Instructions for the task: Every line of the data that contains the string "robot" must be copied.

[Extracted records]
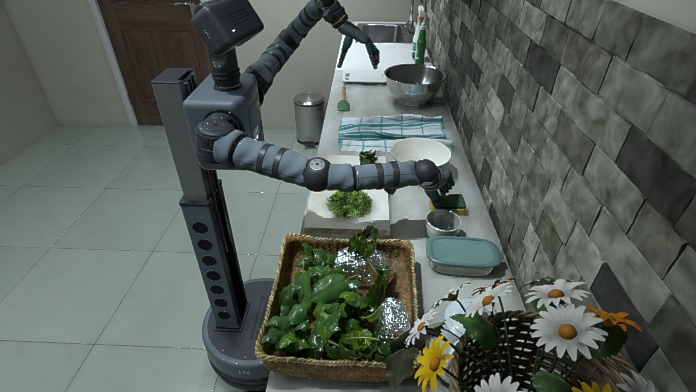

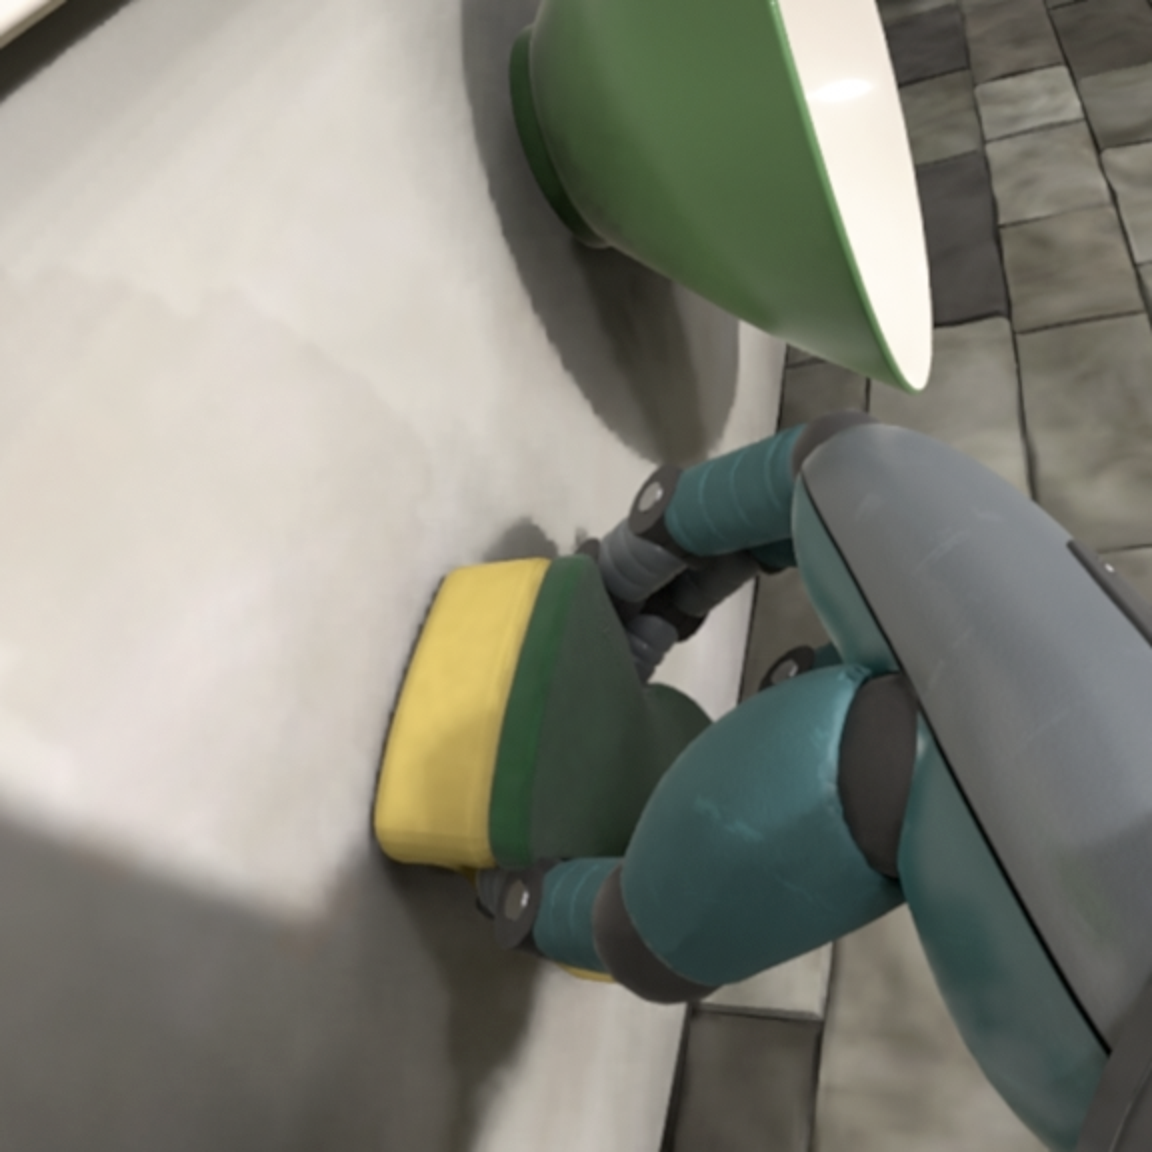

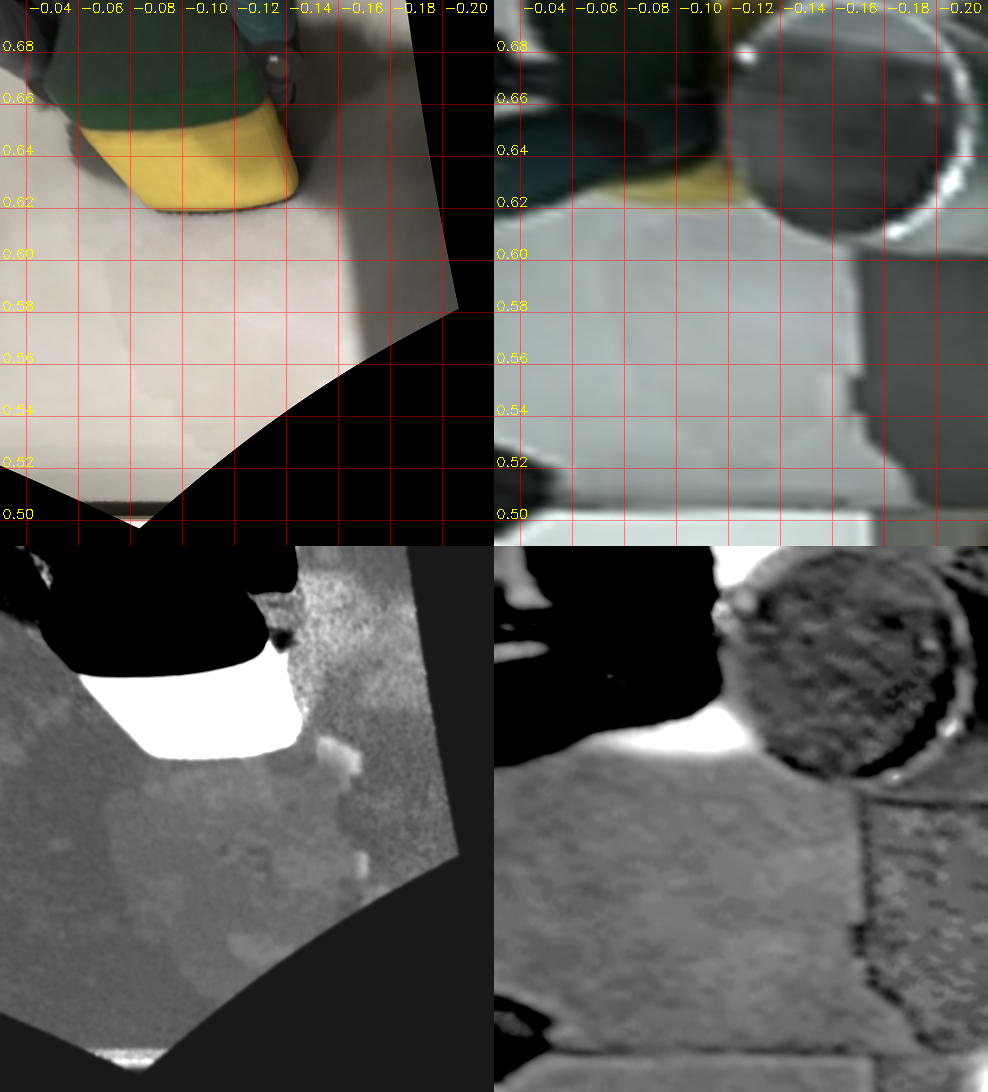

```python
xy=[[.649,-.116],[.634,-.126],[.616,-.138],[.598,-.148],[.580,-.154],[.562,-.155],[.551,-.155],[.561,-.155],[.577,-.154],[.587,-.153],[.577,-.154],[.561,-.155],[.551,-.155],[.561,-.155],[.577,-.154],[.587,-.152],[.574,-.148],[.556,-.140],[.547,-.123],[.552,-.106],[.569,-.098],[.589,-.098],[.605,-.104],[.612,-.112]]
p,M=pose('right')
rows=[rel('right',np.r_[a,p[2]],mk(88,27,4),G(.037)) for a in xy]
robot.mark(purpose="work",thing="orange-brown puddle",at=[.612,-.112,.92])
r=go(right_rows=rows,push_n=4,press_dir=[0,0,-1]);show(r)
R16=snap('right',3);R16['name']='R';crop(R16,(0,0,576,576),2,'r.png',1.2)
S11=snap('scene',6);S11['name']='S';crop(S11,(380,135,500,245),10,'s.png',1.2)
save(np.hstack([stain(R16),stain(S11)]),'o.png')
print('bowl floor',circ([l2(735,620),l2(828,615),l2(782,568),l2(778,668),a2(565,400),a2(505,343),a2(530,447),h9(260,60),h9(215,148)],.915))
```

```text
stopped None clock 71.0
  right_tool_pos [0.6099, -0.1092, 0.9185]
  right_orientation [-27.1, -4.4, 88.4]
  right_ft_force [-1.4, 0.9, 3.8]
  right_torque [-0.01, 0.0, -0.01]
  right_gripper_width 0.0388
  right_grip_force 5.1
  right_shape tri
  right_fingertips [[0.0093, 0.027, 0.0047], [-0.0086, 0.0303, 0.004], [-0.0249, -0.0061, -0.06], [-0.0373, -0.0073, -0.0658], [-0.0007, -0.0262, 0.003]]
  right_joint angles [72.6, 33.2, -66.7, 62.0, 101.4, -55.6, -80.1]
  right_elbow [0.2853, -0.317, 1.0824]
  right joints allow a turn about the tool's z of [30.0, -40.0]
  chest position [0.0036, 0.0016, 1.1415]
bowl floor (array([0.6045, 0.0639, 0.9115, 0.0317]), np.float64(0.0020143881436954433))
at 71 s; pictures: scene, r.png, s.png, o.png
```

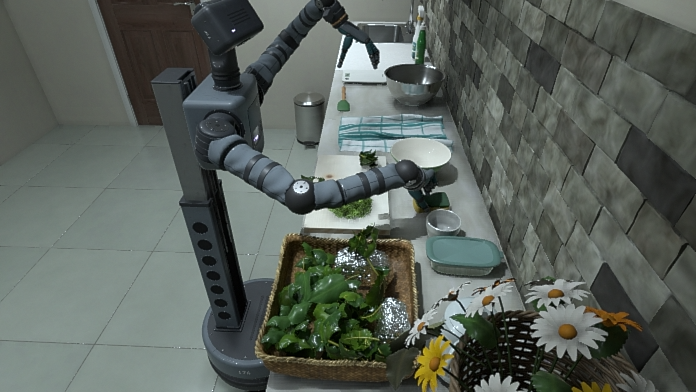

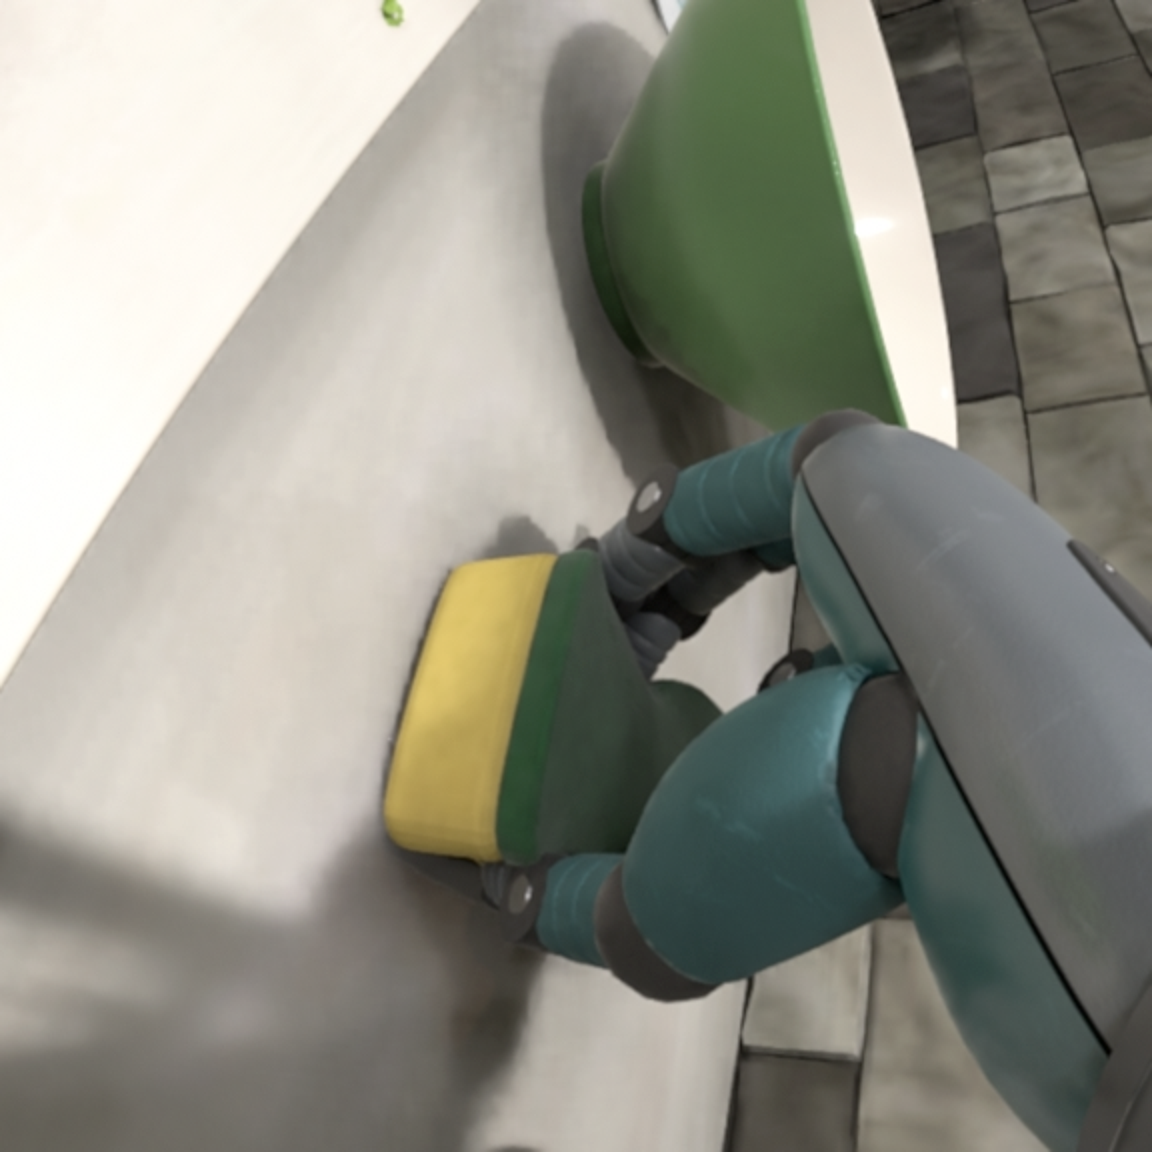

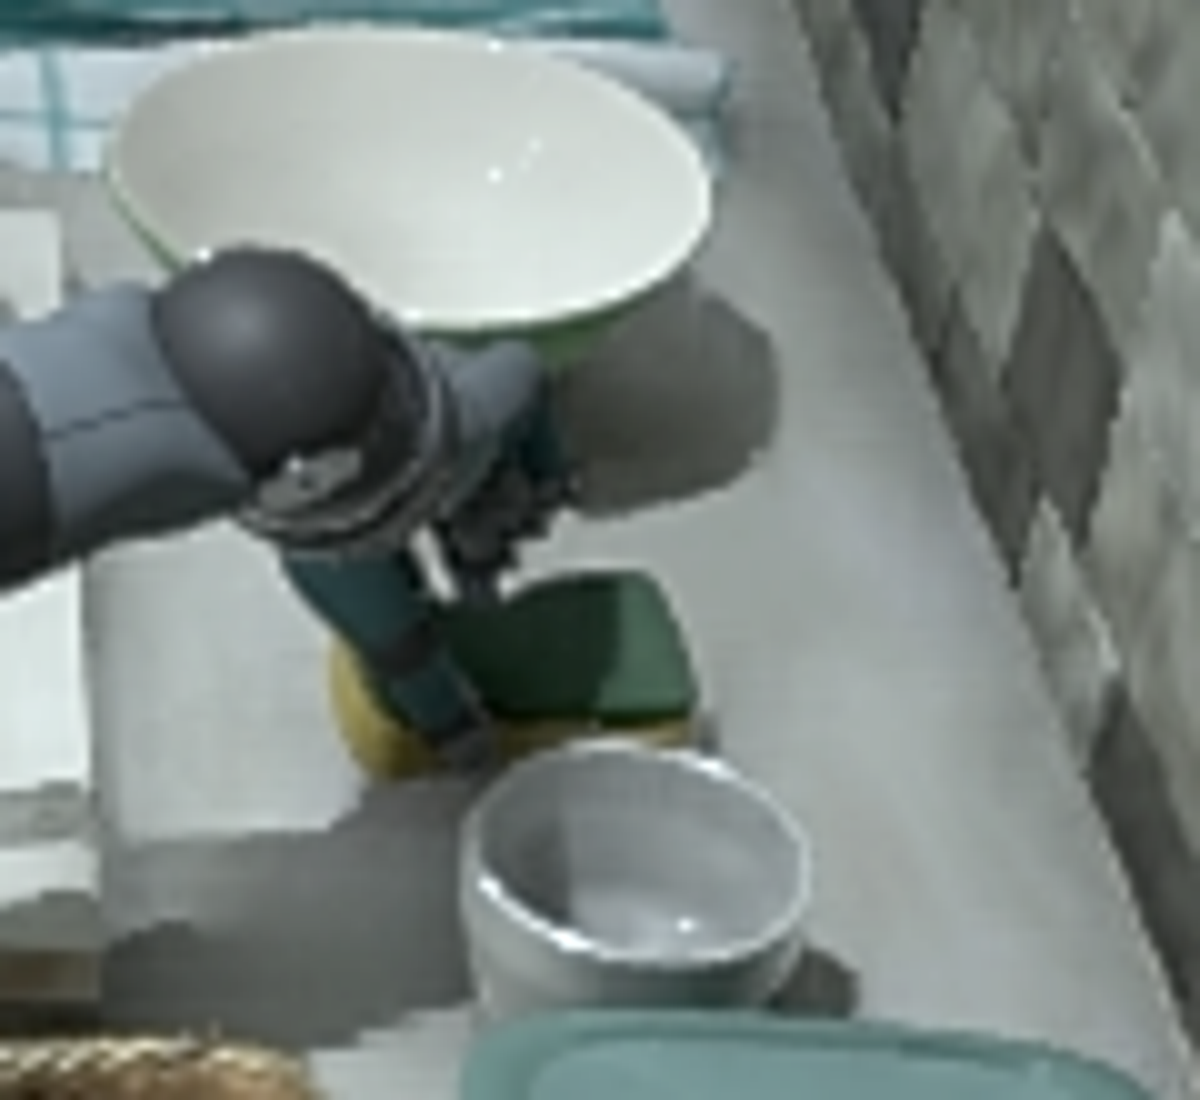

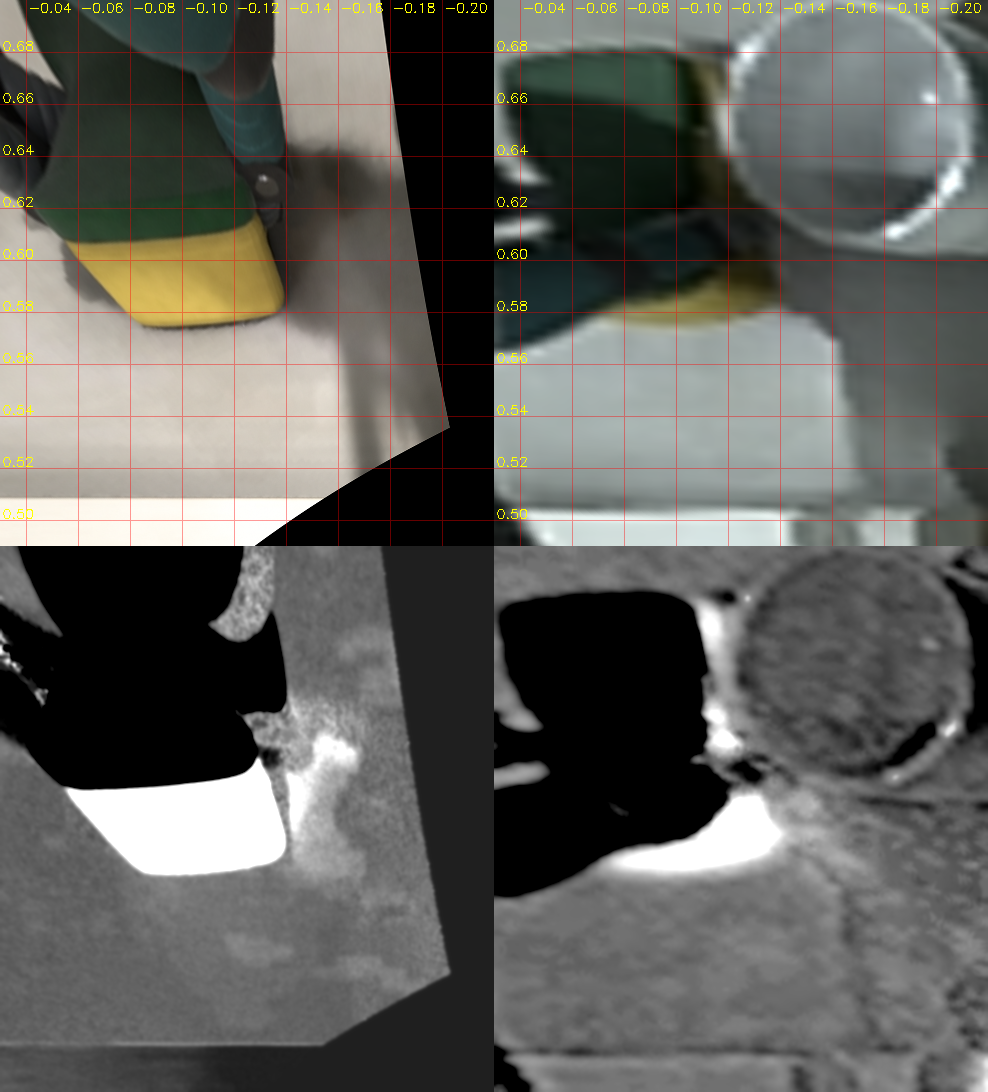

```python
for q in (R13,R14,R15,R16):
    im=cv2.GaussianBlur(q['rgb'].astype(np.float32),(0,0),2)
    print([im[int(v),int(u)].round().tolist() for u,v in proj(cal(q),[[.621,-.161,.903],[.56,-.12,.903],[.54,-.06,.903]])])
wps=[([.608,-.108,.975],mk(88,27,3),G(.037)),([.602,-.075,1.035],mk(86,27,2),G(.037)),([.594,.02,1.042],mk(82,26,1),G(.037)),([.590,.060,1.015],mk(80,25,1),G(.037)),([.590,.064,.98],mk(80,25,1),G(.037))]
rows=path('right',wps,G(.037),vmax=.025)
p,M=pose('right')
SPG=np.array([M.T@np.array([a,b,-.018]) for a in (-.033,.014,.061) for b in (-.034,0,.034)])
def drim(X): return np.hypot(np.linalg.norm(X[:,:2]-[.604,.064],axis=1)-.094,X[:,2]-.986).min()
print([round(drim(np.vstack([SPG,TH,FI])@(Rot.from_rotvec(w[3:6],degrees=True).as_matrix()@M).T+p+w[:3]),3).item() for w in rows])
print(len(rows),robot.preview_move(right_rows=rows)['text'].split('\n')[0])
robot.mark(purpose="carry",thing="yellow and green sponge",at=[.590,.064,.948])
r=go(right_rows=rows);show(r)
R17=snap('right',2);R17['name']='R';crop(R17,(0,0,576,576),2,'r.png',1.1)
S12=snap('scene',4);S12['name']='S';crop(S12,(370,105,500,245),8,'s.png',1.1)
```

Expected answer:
robot.mark(purpose="work",thing="orange-brown puddle",at=[.612,-.112,.92])
print(len(rows),robot.preview_move(right_rows=rows)['text'].split('\n')[0])
robot.mark(purpose="carry",thing="yellow and green sponge",at=[.590,.064,.948])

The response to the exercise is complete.